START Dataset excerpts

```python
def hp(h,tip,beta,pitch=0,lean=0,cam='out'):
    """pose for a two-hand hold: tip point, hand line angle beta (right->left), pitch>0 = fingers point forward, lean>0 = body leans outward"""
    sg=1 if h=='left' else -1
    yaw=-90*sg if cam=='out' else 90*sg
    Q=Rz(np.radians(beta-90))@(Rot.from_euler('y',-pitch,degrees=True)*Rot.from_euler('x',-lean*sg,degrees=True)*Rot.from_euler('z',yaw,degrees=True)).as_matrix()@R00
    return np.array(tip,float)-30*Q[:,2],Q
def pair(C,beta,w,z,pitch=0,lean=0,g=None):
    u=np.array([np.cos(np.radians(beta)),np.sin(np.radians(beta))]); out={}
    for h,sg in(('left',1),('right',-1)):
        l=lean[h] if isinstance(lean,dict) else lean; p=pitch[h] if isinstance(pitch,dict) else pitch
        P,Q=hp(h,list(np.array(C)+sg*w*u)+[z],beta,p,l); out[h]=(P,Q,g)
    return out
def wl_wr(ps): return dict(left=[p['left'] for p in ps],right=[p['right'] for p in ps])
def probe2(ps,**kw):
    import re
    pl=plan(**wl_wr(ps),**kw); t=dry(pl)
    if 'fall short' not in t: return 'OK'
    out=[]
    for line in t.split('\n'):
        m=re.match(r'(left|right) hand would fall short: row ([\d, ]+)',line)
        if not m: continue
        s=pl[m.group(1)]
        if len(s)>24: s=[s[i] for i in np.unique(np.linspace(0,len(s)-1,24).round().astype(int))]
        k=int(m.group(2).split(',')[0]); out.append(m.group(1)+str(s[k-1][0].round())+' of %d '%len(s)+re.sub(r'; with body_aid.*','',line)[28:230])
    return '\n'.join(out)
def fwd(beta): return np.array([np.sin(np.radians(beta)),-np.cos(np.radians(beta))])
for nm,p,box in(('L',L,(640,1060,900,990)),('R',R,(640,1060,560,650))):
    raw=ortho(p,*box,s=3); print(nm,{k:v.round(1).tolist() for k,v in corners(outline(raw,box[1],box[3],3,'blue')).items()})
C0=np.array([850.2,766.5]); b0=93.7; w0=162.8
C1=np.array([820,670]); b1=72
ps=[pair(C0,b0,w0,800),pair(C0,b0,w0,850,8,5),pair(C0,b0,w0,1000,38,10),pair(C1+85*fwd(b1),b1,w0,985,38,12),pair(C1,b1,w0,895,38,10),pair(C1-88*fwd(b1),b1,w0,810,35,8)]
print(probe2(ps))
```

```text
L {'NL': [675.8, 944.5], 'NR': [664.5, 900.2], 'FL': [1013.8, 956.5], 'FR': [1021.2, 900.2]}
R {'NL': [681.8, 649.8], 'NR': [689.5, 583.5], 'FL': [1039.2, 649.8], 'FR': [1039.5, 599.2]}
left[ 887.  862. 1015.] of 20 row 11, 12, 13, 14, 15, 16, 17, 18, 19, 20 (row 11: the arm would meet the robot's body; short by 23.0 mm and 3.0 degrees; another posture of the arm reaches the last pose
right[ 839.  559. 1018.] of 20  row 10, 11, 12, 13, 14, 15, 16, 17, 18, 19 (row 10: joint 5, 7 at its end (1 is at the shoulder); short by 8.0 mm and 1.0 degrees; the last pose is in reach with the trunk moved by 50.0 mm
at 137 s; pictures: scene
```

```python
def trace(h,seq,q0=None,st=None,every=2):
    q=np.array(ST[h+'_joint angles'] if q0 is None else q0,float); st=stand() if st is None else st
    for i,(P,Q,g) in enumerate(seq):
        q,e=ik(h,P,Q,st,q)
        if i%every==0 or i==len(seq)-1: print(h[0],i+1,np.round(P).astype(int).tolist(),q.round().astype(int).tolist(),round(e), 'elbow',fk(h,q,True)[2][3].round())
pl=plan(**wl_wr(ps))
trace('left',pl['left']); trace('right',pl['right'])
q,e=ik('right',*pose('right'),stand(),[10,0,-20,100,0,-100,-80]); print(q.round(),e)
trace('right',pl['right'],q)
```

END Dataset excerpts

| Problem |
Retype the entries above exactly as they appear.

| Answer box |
```python
def hp(h,tip,beta,pitch=0,lean=0,cam='out'):
    """pose for a two-hand hold: tip point, hand line angle beta (right->left), pitch>0 = fingers point forward, lean>0 = body leans outward"""
    sg=1 if h=='left' else -1
    yaw=-90*sg if cam=='out' else 90*sg
    Q=Rz(np.radians(beta-90))@(Rot.from_euler('y',-pitch,degrees=True)*Rot.from_euler('x',-lean*sg,degrees=True)*Rot.from_euler('z',yaw,degrees=True)).as_matrix()@R00
    return np.array(tip,float)-30*Q[:,2],Q
def pair(C,beta,w,z,pitch=0,lean=0,g=None):
    u=np.array([np.cos(np.radians(beta)),np.sin(np.radians(beta))]); out={}
    for h,sg in(('left',1),('right',-1)):
        l=lean[h] if isinstance(lean,dict) else lean; p=pitch[h] if isinstance(pitch,dict) else pitch
        P,Q=hp(h,list(np.array(C)+sg*w*u)+[z],beta,p,l); out[h]=(P,Q,g)
    return out
def wl_wr(ps): return dict(left=[p['left'] for p in ps],right=[p['right'] for p in ps])
def probe2(ps,**kw):
    import re
    pl=plan(**wl_wr(ps),**kw); t=dry(pl)
    if 'fall short' not in t: return 'OK'
    out=[]
    for line in t.split('\n'):
        m=re.match(r'(left|right) hand would fall short: row ([\d, ]+)',line)
        if not m: continue
        s=pl[m.group(1)]
        if len(s)>24: s=[s[i] for i in np.unique(np.linspace(0,len(s)-1,24).round().astype(int))]
        k=int(m.group(2).split(',')[0]); out.append(m.group(1)+str(s[k-1][0].round())+' of %d '%len(s)+re.sub(r'; with body_aid.*','',line)[28:230])
    return '\n'.join(out)
def fwd(beta): return np.array([np.sin(np.radians(beta)),-np.cos(np.radians(beta))])
for nm,p,box in(('L',L,(640,1060,900,990)),('R',R,(640,1060,560,650))):
    raw=ortho(p,*box,s=3); print(nm,{k:v.round(1).tolist() for k,v in corners(outline(raw,box[1],box[3],3,'blue')).items()})
C0=np.array([850.2,766.5]); b0=93.7; w0=162.8
C1=np.array([820,670]); b1=72
ps=[pair(C0,b0,w0,800),pair(C0,b0,w0,850,8,5),pair(C0,b0,w0,1000,38,10),pair(C1+85*fwd(b1),b1,w0,985,38,12),pair(C1,b1,w0,895,38,10),pair(C1-88*fwd(b1),b1,w0,810,35,8)]
print(probe2(ps))
```

```text
L {'NL': [675.8, 944.5], 'NR': [664.5, 900.2], 'FL': [1013.8, 956.5], 'FR': [1021.2, 900.2]}
R {'NL': [681.8, 649.8], 'NR': [689.5, 583.5], 'FL': [1039.2, 649.8], 'FR': [1039.5, 599.2]}
left[ 887.  862. 1015.] of 20 row 11, 12, 13, 14, 15, 16, 17, 18, 19, 20 (row 11: the arm would meet the robot's body; short by 23.0 mm and 3.0 degrees; another posture of the arm reaches the last pose
right[ 839.  559. 1018.] of 20  row 10, 11, 12, 13, 14, 15, 16, 17, 18, 19 (row 10: joint 5, 7 at its end (1 is at the shoulder); short by 8.0 mm and 1.0 degrees; the last pose is in reach with the trunk moved by 50.0 mm
at 137 s; pictures: scene
```

```python
def trace(h,seq,q0=None,st=None,every=2):
    q=np.array(ST[h+'_joint angles'] if q0 is None else q0,float); st=stand() if st is None else st
    for i,(P,Q,g) in enumerate(seq):
        q,e=ik(h,P,Q,st,q)
        if i%every==0 or i==len(seq)-1: print(h[0],i+1,np.round(P).astype(int).tolist(),q.round().astype(int).tolist(),round(e), 'elbow',fk(h,q,True)[2][3].round())
pl=plan(**wl_wr(ps))
trace('left',pl['left']); trace('right',pl['right'])
q,e=ik('right',*pose('right'),stand(),[10,0,-20,100,0,-100,-80]); print(q.round(),e)
trace('right',pl['right'],q)
```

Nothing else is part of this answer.